Multimodal biometric identification systems aim to combine two or more physical or behavioral traits to provide optimal False Acceptance Rate (FAR) and False Rejection Rate (FRR). In this paper a new fusion technique for fingerprint and iris spatial descriptors with a low execution time is presented. The report focuses on spatial fusion strategies, offering and proposing a modern perspective on multi-biometrics. In greater detail, a spatial-based approach and a homogeneous biometric vector, integrating iris and fingerprint data, are generated, fused, and processed for the overall system matching score. The goal of this approach is to demonstrate that, by using spatial iris features following the standard fingerprint approaches (faster and easier to extract with considerable saving execution time), the recognition system can sustain a comparable robust level with respect to literature frequency based approaches. The resulting multimodal system achieves interesting performance with several commonly used databases, in terms of both accuracy rate and authentication time. As an example, an interesting working point with FAR = 0% and FRR = 7.07%÷9.64% has been obtained, by using the well-known BATH database and the FVC2002 DB2A database. The biometric trait processing time requires 6.44 Sec on a general purpose computer.

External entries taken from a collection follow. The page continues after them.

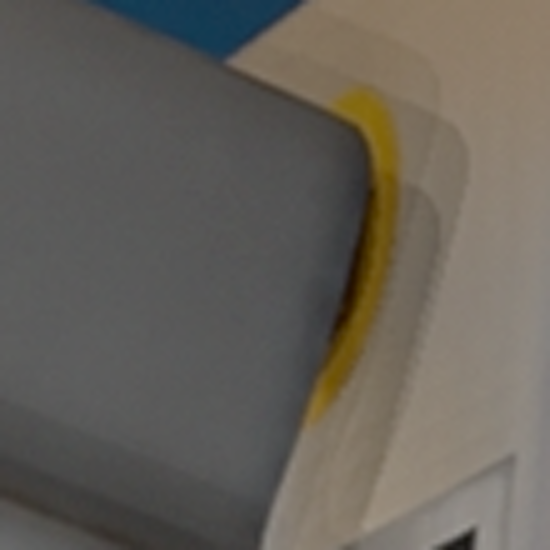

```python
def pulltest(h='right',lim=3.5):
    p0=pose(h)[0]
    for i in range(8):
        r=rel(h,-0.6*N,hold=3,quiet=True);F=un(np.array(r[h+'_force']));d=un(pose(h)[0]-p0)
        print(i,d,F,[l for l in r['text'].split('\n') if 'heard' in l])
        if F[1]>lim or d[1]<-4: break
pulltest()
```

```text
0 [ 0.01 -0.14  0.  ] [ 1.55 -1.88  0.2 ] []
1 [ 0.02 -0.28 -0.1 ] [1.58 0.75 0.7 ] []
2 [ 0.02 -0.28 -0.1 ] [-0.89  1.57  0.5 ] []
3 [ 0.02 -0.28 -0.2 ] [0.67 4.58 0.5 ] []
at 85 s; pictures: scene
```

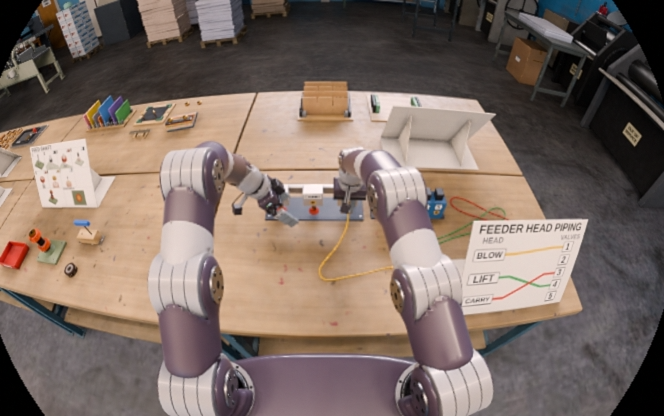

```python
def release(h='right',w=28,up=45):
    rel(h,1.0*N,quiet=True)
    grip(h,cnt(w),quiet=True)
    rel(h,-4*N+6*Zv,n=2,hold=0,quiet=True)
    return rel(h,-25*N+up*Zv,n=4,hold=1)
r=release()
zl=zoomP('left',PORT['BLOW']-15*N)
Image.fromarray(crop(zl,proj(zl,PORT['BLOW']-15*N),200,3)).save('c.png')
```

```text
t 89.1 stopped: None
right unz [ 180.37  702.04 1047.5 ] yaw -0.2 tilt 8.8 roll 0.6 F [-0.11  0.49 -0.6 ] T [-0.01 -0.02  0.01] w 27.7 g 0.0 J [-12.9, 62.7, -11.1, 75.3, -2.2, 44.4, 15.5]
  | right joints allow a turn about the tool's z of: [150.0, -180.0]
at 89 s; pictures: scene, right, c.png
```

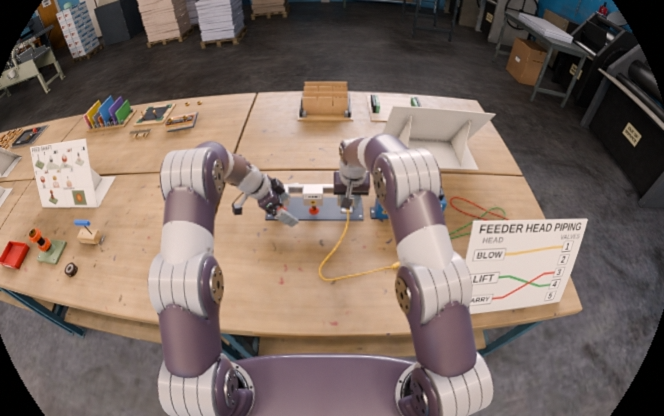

机译:多模式生物特征识别系统旨在结合两个或多个身体或行为特征,以提供最佳的错误接受率(FAR)和错误拒绝率(FRR)。本文提出了一种新的融合技术,用于指纹和虹膜空间描述符的执行时间短。该报告侧重于空间融合策略,提供并提出了关于多生物计量学的现代观点。更详细地,生成,融合和处理基于虹膜和指纹数据的基于空间的方法和同质生物特征向量,以用于整体系统匹配分数。该方法的目标是证明,通过使用遵循标准指纹方法的空间虹膜特征(更快,更容易提取,并节省了大量执行时间),识别系统可以相对于基于文献频率的方法保持相当的鲁棒水平。最终的多峰系统在准确率和身份验证时间方面都可以通过几个常用的数据库实现有趣的性能。例如,通过使用众所周知的BATH数据库和FVC2002 DB2A数据库,获得了FAR = 0%和FRR = 7.07%÷9.64%的有趣工作点。生物特征处理时间在通用计算机上需要6.44 Sec。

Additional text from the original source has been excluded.